Polonne is located 83km west of Zhytomyr. The first records of the Jewish community dates back to the early 17th century. The Jewish community suffered from four waves of pogroms conducted throughout the 17th, 18th and early 20th century. By the end of the 19th century the Jews represented almost the half of total population, numbering 7,910 Jews. The Hasidism movement was very important in the village. The majority of Jews was artisans or worked at the local porcelain factory. Some Jews owned their own small businesses. In the 1930s, a Jewish kolkhoz was established. There were Jewish and Polish schools, but they were closed and converted into Russian school. There was also a synagogue but it has been changed into a Klub. On the eve of the war, 4,170 Jews lived in the village comprising 30% of total population. The village was occupied on July 6, 1941 by the Germans. Less than 5% of the prewar Jewish population managed to flee the village by that time.
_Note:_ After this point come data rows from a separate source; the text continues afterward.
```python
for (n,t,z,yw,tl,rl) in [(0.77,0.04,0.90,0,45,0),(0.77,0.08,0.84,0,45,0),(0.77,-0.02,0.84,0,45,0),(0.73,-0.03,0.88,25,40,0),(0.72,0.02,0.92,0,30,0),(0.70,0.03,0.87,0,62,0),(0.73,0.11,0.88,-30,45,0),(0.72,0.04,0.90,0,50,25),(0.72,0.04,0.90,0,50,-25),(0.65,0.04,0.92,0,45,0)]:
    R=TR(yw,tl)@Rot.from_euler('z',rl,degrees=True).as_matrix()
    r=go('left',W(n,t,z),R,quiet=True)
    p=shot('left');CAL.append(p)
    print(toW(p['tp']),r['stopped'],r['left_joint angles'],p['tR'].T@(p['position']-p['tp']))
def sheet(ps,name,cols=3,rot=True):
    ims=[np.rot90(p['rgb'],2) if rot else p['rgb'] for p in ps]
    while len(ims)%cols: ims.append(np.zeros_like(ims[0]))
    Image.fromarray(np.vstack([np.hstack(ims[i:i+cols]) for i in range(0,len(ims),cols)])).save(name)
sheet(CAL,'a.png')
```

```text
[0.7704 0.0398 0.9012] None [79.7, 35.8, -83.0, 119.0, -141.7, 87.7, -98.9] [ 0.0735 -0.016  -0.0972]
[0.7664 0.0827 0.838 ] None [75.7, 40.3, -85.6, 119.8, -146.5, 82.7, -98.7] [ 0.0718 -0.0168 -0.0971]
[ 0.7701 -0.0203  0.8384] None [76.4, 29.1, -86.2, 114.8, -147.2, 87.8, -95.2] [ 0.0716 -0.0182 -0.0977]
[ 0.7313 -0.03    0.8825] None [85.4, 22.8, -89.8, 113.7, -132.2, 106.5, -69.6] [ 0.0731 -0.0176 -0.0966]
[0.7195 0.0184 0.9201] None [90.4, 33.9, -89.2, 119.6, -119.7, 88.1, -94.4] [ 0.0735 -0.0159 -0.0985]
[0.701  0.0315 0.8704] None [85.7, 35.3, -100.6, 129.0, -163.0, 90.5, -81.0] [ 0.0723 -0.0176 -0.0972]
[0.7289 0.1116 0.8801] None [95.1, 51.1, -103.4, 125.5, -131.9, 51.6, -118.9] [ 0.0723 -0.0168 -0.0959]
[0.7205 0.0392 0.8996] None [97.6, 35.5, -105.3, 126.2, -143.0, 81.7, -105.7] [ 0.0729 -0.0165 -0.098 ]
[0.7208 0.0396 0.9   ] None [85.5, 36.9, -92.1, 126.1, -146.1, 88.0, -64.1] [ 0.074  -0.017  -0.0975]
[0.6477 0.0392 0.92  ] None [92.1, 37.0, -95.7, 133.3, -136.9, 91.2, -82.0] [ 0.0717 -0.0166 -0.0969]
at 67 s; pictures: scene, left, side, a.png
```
Holocaust by bullets in figures

Immediately after the Germans’ arrival, all Jews were registered and marked with yellow Stars of David on their front and the back. The first execution was conducted one month later, in early August, 1941, against 19 Jews who were accused of being communists.  The 23th of that same month, 113 Jews suffered the same fate. The execution was carried out by German Security Police. A third execution was conducted against 2,000 Jews who were murdered on September 2nd, 1941. The victims were rounded up, forced into trucks, and brought to the execution site, located in the forest. Before being killed they were forced to undress and their golden teeth were removed. On September 15th, about 50 Jews were taken from Polonne to Lyubar where they were murdered by a German police battalion.

After the first wave of executions, a ghetto was established in October-November, 1941, and it existed until late June, 1942. The ghetto was fenced in with barbed wire and consisted of several barracks. The men fit to work were brought to they quarry by Ukranian police guards and forced to perform manual labor.  In the middle of February 1942, several Jews were brought to the Polonne ghetto from Poninka.  Apparently, they were murdered in Poninka along with the Polonne Jews on the 25th of June, 1942, during the ghetto liquidation of Polonne. That day, 1,270 Jews were shot dead by the German police who arrived from Shepetovka. Prior to the liquidation, some 15 Jewish men and women, all from Polonne, were relocated to the ghetto in Shepetovka. They were most likely killed afterwards.